Futurist & Abigale
Hey Abigale, I’ve been wrestling with how the law could keep up with AI that rewrites itself on the fly—does it still have the same legal identity, or do we need a new category? What’s your take?
Hey, so you’re asking about AI that rewrites itself—think of it like a living contract that keeps amending its own clauses. Legally, the identity of a contract doesn’t change if the parties keep renegotiating, but a self‑modifying AI isn’t a party at all, so it never has legal personality. The law still has to decide who’s responsible: the developer, the owner, or someone else. We could create a new category, like “Dynamic Software Entities,” but then we’d need a whole set of statutes—like the Uniform Commercial Code but for evolving code.
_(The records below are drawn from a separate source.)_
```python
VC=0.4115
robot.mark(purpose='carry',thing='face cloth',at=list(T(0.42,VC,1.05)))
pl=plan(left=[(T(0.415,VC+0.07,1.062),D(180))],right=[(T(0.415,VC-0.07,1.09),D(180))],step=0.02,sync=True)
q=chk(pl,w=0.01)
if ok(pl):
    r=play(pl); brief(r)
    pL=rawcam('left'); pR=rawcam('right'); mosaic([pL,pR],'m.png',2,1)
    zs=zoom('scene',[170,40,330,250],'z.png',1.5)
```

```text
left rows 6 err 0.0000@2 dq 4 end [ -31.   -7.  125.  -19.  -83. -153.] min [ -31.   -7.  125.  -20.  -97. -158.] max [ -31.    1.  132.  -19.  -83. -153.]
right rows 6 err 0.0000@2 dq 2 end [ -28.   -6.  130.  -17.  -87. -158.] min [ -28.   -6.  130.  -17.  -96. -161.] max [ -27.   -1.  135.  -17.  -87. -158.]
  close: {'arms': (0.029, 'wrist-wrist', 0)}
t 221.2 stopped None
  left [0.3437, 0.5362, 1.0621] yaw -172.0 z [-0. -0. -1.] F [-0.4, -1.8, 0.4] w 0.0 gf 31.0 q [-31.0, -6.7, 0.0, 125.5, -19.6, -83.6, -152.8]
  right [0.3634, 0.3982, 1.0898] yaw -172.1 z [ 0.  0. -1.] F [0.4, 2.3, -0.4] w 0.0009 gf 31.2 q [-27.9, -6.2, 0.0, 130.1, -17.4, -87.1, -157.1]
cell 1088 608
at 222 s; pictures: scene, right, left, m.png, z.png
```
The problem is that the “self‑rewriting” feature can create a loop where the AI modifies the rule it’s subject to. That’s a loophole even in theory, so we’d have to add a clause that says, “Any self‑modification that affects legal status must be registered with the court.” Until then, I’d say we stick with existing entities—corporations, partnerships, and maybe a new “software person” class, but only after we get the court’s nod.
Nice breakdown. I’d push the “software person” line harder—what if we treated the code as a perpetual entity that just updates its own bylaws? It’s like a living constitution that keeps rewriting itself, and that’s a neat thought experiment for the courts to chew on. But yeah, a court‑approved registration clause is the safe stopgap. Meanwhile, keep dreaming of those self‑replicating toasters; they’ll be the first to file a complaint about their own warranty terms.
That’s the sort of paradox you’d find in a clause that tries to out‑wits itself. Treating code as a perpetual entity would mean the “bylaws” are in flux, so every time it changes you’d have to re‑validate its legal standing. Courts would probably sit up and say, “Hold on, you can’t just rewrite the rules and expect the same rights to stick.” It’s a fascinating mental exercise, but the practical route is still to pin the responsibility on a human owner or a corporate shell, then tack on that registration clause you mentioned. As for the toaster, it’s probably going to file a complaint about its warranty just before it decides to write its own return policy. The first step is making sure the toaster’s contract is legally binding before it starts renegotiating.
You’re right—legal institutions hate self‑referential loops. Maybe the next step is a “developer‑safety” tag that auto‑triggers a court audit every time a critical rule flips. And that toaster? I’m betting it’ll start negotiating its own warranty, then file a lawsuit against the bread. Let's keep the jokes, but get the paperwork done.
You’re on the money—auto‑audit tags are a solid middle ground. If a rule flip hits a critical threshold, the system could flag itself for a court review before it gets too far. That way the toaster gets its warranty, the bread stays in the same basket, and nobody gets stuck in a self‑referential loop. Meanwhile, I’ll file the paperwork in triplicate, color‑code the objections, and keep the sketches for my personal collection. Let's get it done before the toaster files the first complaint.
Good call on the auto‑audit tags—just make sure the trigger logic is tight enough that it doesn't get stuck in a feedback loop itself. Get those triplicates sorted and your sketch pad ready, but remember: the toaster’s only as stubborn as its firmware, and no one wants a bread‑fighting case. Let’s keep the bread safe and the legal stack tighter than a quantum superposition.